What’s the Matter With Republicans?

Why do working-class conservatives seem to vote so often against their own economic interests?

My stab at an answer would begin in the 18th and 19th centuries. Many Trump supporters live in places that once were on the edge of the American frontier. Life on that frontier was fragile, perilous, lonely and remorseless. If a single slip could produce disaster, then discipline and self-reliance were essential. The basic pattern of life was an underlying condition of peril, warded off by an ethos of self-restraint, temperance, self-control and strictness of conscience.

.. Today these places are no longer frontier towns, but many of them still exist on the same knife’s edge between traditionalist order and extreme dissolution.

.. Many people in these places tend to see their communities the way foreign policy realists see the world: as an unvarnished struggle for resources — as a tough world, a no-illusions world, a world where conflict is built into the fabric of reality.

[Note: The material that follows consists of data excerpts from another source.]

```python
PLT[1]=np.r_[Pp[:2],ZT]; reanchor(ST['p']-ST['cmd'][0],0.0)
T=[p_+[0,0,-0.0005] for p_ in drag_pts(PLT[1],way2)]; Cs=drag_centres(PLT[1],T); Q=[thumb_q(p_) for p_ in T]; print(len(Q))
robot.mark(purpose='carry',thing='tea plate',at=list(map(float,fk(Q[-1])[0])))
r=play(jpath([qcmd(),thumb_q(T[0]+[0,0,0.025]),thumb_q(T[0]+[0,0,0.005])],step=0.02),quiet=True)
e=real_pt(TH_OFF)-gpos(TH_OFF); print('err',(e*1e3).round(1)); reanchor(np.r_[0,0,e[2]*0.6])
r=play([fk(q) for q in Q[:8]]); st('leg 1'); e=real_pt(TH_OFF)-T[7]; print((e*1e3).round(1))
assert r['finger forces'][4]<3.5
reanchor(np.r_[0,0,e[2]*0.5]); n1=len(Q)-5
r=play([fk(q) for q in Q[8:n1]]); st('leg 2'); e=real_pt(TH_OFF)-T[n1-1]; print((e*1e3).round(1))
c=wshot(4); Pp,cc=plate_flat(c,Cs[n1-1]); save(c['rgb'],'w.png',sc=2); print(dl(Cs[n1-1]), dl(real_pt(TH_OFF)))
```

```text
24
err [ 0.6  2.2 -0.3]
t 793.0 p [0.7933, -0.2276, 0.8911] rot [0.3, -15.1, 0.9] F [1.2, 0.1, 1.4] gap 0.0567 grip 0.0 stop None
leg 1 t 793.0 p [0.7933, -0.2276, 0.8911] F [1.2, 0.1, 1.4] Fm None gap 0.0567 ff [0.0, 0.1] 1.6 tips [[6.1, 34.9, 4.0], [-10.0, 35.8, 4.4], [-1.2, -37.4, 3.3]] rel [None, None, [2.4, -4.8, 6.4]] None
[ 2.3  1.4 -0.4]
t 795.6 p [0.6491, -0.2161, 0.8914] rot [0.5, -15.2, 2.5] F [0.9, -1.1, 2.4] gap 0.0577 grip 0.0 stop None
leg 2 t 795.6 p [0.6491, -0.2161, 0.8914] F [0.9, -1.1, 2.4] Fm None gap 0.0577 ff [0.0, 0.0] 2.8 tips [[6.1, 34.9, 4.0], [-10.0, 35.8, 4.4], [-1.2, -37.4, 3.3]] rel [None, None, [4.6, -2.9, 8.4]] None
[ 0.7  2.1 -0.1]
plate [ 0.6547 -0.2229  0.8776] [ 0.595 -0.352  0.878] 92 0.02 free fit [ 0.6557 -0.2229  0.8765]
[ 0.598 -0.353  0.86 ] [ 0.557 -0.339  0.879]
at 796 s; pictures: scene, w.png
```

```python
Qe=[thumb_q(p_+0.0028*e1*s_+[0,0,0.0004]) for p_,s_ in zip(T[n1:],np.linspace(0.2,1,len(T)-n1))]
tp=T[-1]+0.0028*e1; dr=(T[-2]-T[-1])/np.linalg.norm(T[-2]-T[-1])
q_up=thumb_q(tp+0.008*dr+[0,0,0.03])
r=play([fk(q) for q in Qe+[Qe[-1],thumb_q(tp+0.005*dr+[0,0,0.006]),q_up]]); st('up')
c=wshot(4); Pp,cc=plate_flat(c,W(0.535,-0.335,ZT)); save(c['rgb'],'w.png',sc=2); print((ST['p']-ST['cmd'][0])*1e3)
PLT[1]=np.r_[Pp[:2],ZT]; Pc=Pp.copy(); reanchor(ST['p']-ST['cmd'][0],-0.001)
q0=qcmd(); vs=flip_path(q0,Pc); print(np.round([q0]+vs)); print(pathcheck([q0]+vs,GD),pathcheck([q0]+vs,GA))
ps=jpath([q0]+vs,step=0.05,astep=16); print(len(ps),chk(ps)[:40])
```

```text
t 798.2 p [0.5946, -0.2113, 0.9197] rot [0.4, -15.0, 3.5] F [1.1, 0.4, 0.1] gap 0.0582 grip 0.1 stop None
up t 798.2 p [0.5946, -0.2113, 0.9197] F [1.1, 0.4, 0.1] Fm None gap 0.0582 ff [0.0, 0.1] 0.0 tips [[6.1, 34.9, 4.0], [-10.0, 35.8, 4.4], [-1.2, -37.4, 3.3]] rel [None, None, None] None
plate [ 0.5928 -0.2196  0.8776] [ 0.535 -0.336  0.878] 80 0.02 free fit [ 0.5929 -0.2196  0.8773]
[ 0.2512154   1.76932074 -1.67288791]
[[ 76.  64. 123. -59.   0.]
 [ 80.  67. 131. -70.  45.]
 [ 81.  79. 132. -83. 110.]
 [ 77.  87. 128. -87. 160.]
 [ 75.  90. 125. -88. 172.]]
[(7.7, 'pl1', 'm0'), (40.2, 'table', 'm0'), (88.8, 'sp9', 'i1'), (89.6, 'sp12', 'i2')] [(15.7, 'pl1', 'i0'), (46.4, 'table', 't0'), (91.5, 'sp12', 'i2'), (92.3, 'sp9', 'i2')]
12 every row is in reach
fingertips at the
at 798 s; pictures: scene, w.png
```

.. The virtues most admired in such places, then and now, are what Shirley Robin Letwin once called the vigorous virtues: “upright, self-sufficient, energetic, adventurous, independent minded, loyal to friends and robust against foes.”

.. The sins that can cause the most trouble are not the social sins — injustice, incivility, etc. They are the personal sins — laziness, self-indulgence, drinking, sleeping around.

.. Moreover, the forces of social disruption are visible on every street: the slackers taking advantage of the disability programs, the people popping out babies, the drug users, the spouse abusers.

.. In their view, government doesn’t reinforce the vigorous virtues. On the contrary, it undermines them — by fostering initiative-sucking dependency, by letting people get away with their mistakes so they can make more of them and by getting in the way of moral formation.

The only way you build up self-reliant virtues, in this view, is through struggle. Yet faraway government experts want to cushion people from the hardships that are the schools of self-reliance. Compassionate government threatens to turn people into snowflakes.

.. a woman from Louisiana complaining about the childproof lids on medicine and the mandatory seatbelt laws. “We let them throw lawn darts, smoked alongside them,” the woman says of her children. “And they survived. Now it’s like your kid needs a helmet, knee pads and elbow pads to go down the kiddy slide.”

.. they perceive government as a corrupt arm used against the little guy. She argues that these voters may vote against their economic interests, but they vote for their emotional interests, for candidates who share their emotions about problems and groups.

.. I’d say they believe that big government support would provide short-term assistance, but that it would be a long-term poison to the values that are at the core of prosperity.